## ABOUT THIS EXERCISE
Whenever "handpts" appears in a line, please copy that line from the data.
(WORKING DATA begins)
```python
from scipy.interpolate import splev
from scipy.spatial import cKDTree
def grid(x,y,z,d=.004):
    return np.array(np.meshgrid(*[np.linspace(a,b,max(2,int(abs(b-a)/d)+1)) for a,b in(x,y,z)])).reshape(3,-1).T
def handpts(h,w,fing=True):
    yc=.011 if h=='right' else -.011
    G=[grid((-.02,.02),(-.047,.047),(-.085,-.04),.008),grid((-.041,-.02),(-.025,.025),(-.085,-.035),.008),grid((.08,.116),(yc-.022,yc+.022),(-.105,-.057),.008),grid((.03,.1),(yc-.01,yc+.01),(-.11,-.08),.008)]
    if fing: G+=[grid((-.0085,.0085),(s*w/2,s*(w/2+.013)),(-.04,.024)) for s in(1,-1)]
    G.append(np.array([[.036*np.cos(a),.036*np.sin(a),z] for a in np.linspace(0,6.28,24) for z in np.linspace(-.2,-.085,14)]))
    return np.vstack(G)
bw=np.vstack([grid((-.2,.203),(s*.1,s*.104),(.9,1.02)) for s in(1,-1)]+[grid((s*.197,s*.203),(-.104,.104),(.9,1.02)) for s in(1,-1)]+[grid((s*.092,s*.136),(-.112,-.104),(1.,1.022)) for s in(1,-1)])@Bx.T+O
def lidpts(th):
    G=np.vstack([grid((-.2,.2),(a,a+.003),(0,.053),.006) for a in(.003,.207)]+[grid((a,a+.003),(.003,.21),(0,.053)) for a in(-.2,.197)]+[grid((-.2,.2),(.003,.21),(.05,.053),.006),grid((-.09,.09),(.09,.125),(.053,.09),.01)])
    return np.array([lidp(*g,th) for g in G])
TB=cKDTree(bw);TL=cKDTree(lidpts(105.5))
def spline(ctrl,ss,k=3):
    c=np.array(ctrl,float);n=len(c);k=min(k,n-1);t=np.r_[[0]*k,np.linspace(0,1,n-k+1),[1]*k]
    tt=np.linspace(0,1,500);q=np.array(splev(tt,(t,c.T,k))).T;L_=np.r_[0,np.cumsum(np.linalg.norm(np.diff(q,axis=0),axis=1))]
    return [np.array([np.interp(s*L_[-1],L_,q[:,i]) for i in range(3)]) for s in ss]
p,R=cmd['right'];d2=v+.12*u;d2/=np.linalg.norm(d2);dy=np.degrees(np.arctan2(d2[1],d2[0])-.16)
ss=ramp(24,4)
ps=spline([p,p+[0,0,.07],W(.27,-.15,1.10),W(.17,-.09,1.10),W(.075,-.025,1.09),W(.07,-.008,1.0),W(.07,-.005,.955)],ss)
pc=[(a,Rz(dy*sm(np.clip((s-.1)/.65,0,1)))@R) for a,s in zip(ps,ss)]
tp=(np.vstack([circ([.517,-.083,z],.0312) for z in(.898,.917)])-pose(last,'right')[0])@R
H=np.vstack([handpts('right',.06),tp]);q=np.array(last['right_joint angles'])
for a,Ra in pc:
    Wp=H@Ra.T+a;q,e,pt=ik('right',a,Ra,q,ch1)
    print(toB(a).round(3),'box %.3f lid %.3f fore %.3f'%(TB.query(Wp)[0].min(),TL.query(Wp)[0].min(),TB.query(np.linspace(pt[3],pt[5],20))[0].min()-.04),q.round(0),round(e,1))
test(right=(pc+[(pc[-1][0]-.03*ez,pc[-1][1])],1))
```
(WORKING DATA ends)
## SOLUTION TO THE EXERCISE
def handpts(h,w,fing=True):
H=np.vstack([handpts('right',.06),tp]);q=np.array(last['right_joint angles'])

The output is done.